Bauanleitung für 12V LED in BA7s Fassung, z.B. für Tachobeleuchtung

Bei unserem Heinkel ist dem Einen oder Anderen die Tachobeleuchtung zu dunkel.
Für die original eingebaute Fassung BA7s sind jedoch nur 1,2W und 2,0W Birnchen (12V) im Handel.
Mit dieser Anleitung kann mit ein wenig Geschick und geringem finanziellen Aufwand eine LED Lampe mit deutlich mehr Helligkeit angefertigt werden die in die originale Fassung der Tachobeleuchtung passt.

  

Dieses Foto zeigt links die original 12V, 2W Lampe (I = 200mA), in der Mitte eine standard LED (gelb) und rechts eine superhelle LED in transparentem Gehäuse! Deutlich zu sehen ist die rechte LED als das Leuchtmittel mit dem stärksten Licht. Der Vorwiederstand wird so bemessen, dass die LED auch bei maximaler Reglerspannung hält (Stromaufnahme ca. 20mA).

Zunächst benötigen wir eine ausgediente Lampe 12V Typ BA7s. Wir entfernen mit aufgesetzter Schutzbrille alles was aus Glas ist aus der Fassung.
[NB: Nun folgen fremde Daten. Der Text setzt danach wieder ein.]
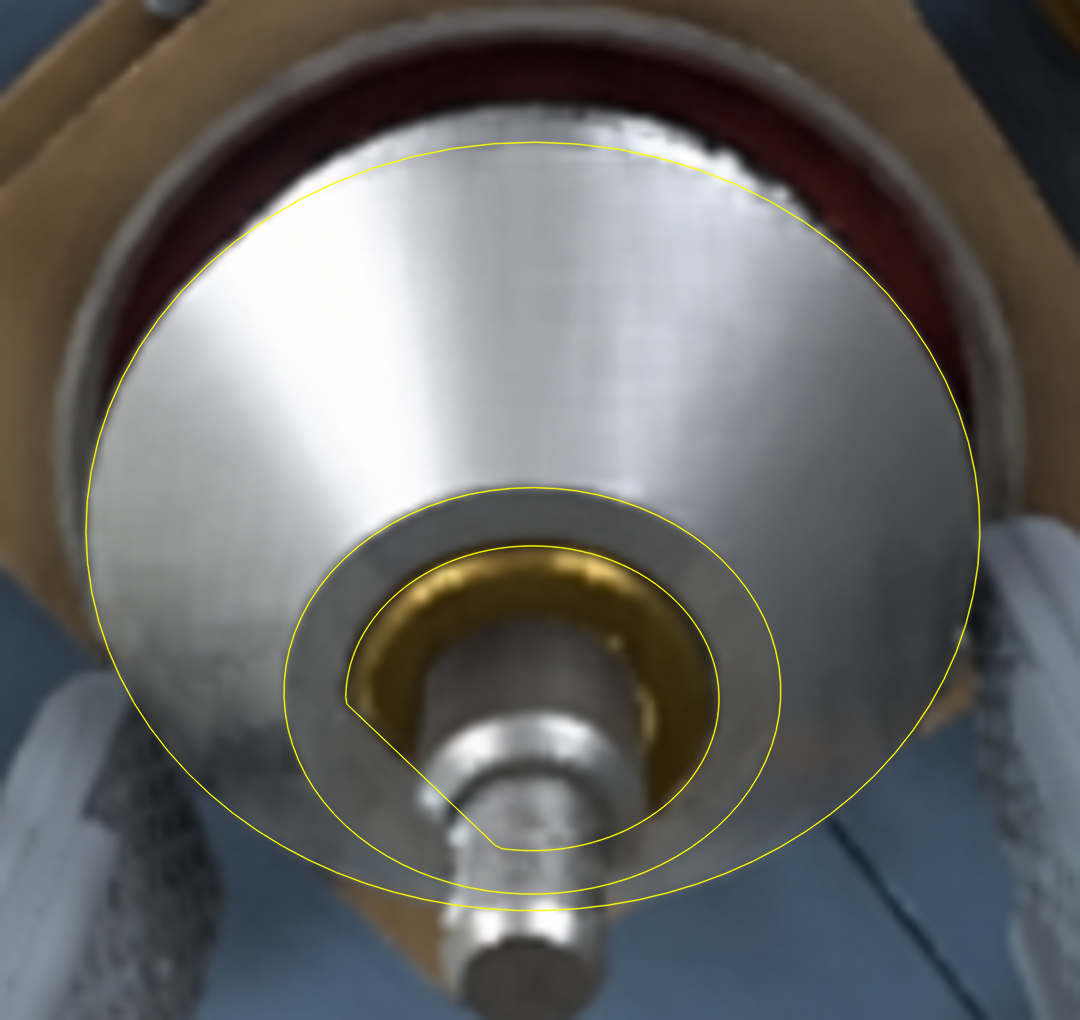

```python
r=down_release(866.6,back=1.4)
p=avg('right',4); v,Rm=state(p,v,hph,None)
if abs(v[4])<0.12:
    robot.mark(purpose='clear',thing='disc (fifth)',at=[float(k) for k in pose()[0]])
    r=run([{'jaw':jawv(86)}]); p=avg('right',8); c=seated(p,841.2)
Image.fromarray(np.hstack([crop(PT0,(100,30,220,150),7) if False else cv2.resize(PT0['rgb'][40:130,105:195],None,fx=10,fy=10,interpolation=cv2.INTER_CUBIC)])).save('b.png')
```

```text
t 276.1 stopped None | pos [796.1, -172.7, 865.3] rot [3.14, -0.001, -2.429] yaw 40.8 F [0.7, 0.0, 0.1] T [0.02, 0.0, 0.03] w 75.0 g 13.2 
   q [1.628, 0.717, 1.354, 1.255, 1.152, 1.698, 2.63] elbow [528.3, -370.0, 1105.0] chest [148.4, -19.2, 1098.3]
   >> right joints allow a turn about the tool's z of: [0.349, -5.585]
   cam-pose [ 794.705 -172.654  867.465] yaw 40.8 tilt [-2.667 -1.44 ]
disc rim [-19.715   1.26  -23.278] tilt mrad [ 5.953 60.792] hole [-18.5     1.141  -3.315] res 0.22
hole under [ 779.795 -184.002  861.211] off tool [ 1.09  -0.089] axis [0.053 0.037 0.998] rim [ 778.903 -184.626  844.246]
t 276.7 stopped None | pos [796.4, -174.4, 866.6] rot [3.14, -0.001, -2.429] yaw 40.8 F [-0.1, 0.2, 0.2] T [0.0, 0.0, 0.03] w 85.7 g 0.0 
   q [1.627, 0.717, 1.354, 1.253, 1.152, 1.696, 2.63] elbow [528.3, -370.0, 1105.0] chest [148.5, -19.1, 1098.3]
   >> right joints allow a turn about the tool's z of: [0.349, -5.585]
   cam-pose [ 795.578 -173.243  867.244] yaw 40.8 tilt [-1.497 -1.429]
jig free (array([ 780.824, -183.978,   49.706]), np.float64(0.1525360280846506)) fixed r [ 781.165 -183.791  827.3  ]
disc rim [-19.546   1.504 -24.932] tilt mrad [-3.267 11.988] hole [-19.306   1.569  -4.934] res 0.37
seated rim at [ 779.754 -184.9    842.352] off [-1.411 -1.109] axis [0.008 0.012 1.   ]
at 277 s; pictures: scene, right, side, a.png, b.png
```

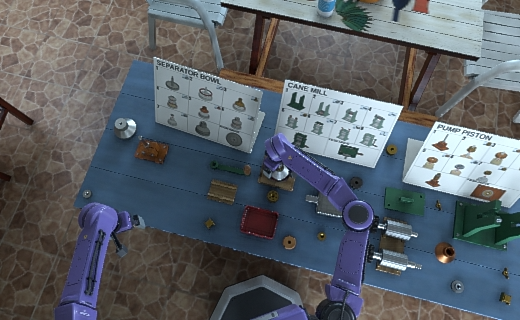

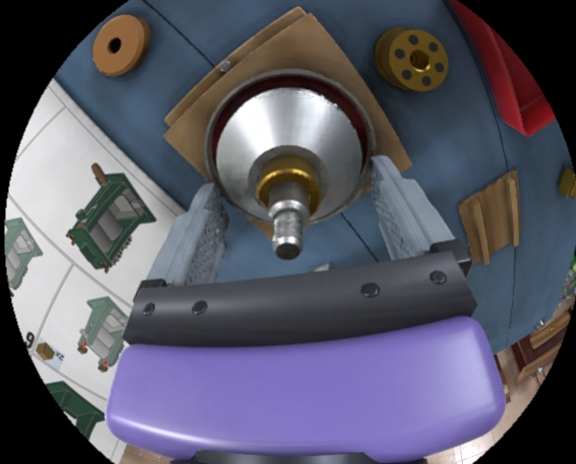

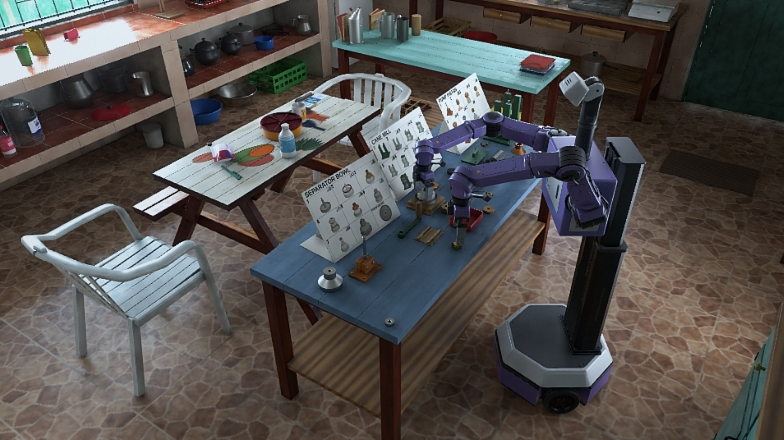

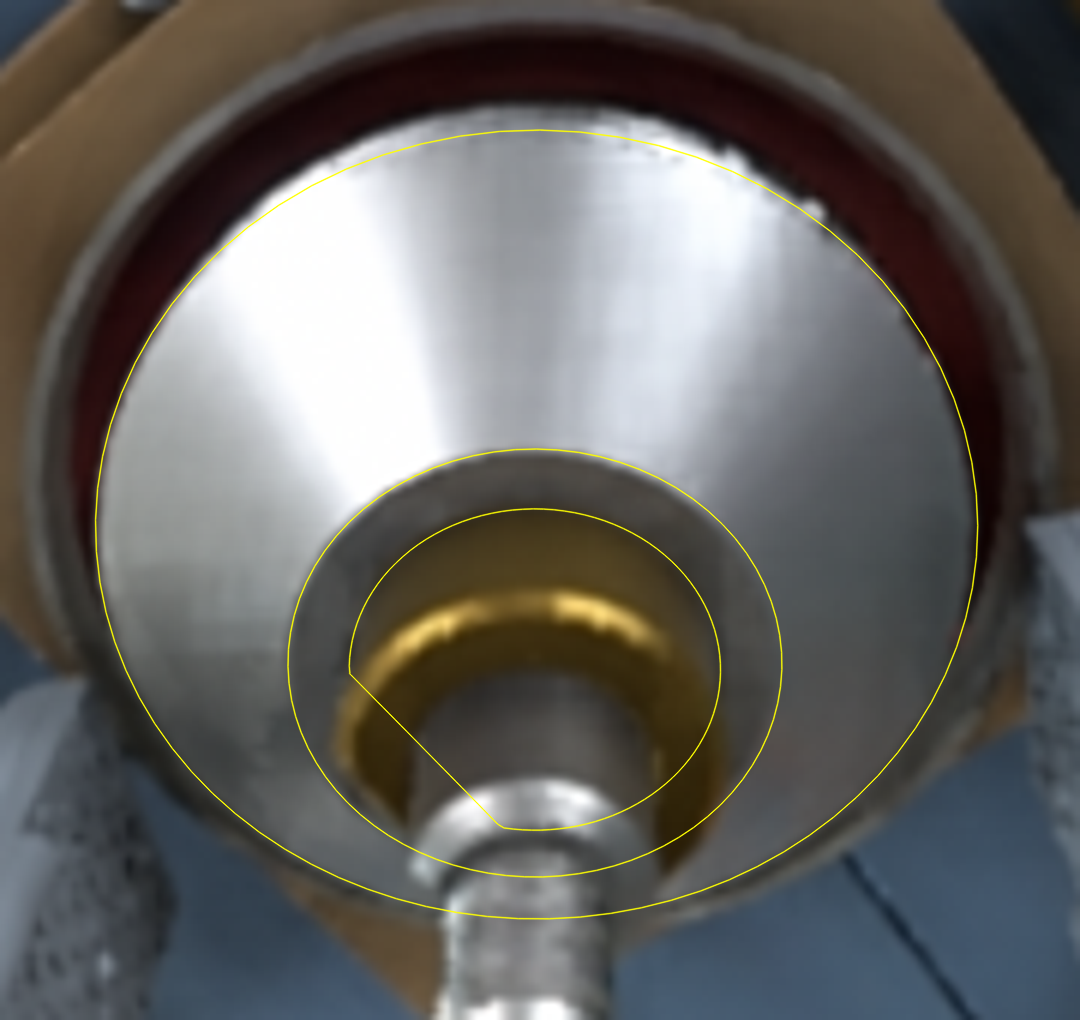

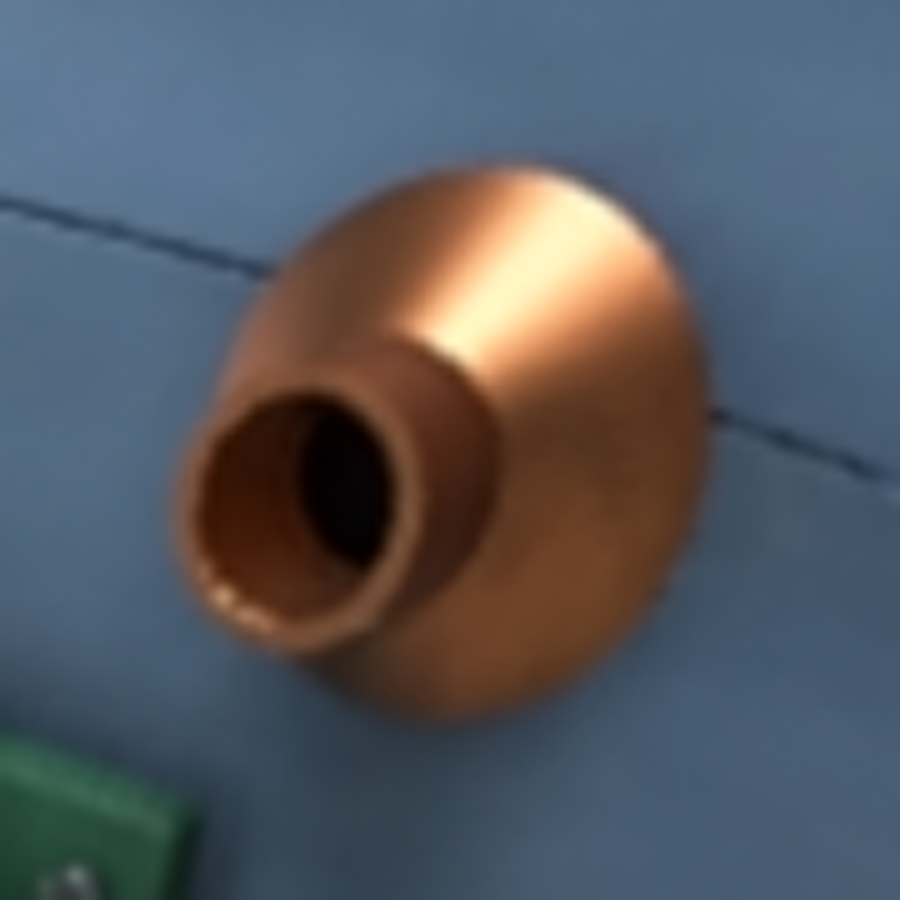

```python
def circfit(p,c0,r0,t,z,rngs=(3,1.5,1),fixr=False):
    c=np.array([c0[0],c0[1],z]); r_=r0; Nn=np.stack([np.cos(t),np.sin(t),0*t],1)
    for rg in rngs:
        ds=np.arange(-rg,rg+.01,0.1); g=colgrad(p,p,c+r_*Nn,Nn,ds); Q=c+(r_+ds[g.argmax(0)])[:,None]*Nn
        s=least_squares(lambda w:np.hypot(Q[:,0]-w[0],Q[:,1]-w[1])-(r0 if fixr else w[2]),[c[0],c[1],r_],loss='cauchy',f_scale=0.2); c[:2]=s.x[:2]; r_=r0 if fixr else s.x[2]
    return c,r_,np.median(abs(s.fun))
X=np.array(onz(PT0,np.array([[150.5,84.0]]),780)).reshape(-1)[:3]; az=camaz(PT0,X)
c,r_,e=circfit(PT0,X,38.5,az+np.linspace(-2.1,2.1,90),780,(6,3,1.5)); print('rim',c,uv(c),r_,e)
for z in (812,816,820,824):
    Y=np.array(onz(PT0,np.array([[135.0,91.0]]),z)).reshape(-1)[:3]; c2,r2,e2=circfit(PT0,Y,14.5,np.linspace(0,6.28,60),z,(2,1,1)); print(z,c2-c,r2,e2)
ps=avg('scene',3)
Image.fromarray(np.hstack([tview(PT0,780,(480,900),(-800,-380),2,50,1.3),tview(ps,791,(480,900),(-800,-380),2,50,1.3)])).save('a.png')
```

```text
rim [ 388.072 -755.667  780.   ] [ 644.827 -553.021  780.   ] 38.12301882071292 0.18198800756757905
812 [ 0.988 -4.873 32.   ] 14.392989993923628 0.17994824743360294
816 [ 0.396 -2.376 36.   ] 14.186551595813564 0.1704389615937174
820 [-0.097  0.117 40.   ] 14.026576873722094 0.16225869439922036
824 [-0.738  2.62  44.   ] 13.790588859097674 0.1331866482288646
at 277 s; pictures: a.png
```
Die Fassung sollte dabei ihre ursprüngliche Form beibehalten! Dann erwärmen wir mit einem Lötkolben (15…30W ist gut geeignet) den Fußkontakt und ziehen den inneren Glaskörper mit seinen Anschlussbeinchen mit Hilfe einer Pinzette auch noch aus der Fassung. Zuletzt entfernen wir auch noch die Zementkleberreste aus der Fassung. Beim Einkaufen gehen wir beim Elektronikbastelladen an der Ecke vorbei und besorgen einen Widerstand 560 Ohm 1/4W Metallfilm und eine LED, weiß, Typ Superhell. (Achtung: Der Händler könnte Euch wegen des unerwarteten Umsatzes plötzlich um den Hals fallen!)

Info: Kleines Elektroniklexikon

LED:
langes Bein= Anode = + Pol
kurzes Bein = Kathode = - Pol
Das LED Gehäuse ist an der Seite mit dem Kathodenanschluss abgeflacht!

Widerstand:

Farbringe grün = 5, blau = 6, schwarz = 0, schwarz = Wert x1, braun = Angabe der Wertetoleranz = 560 Ohm

Zu Hause angekommen geht´s auch schon los:

Zuerst knipsen wir mit einem kleinen Seitenschneider an der soeben erworbenen LED das Anodenbeinchen (bis eben noch das längere) ca. 5 bis 6 mm unterhalb der LED ab. Einen Anschlussdraht des Widerstandes kürzen wir in etwa auf die gleiche Länge. Dann Löten wir den Widerstand mit seiner gekürzten Drahtseite an das gekürzte Anodenbeinchen (das wird später der „+“ Anschluss).

Über den Widerstand schieben wir eine Gummitülle oder etwas Schrumpfschlauch. 

Wer beim löten mit den „Kleinteilen“ Probleme wegen akutem Wurstfingerbefall hat, macht es so wie ich.

Nun nehmen wir die "entkernte" Fassung und löten eine dünne Litze (wirklich dünn sollte sie sein, flexibel, ca. 15mm lang, ohne Isolierung reicht!) an dem Punkt, an dem zuvor auch der "Massedraht" der Lampe (außen an der Fassung angelötet war. Das zweite Ende der Litze kommt später an die Reihe.  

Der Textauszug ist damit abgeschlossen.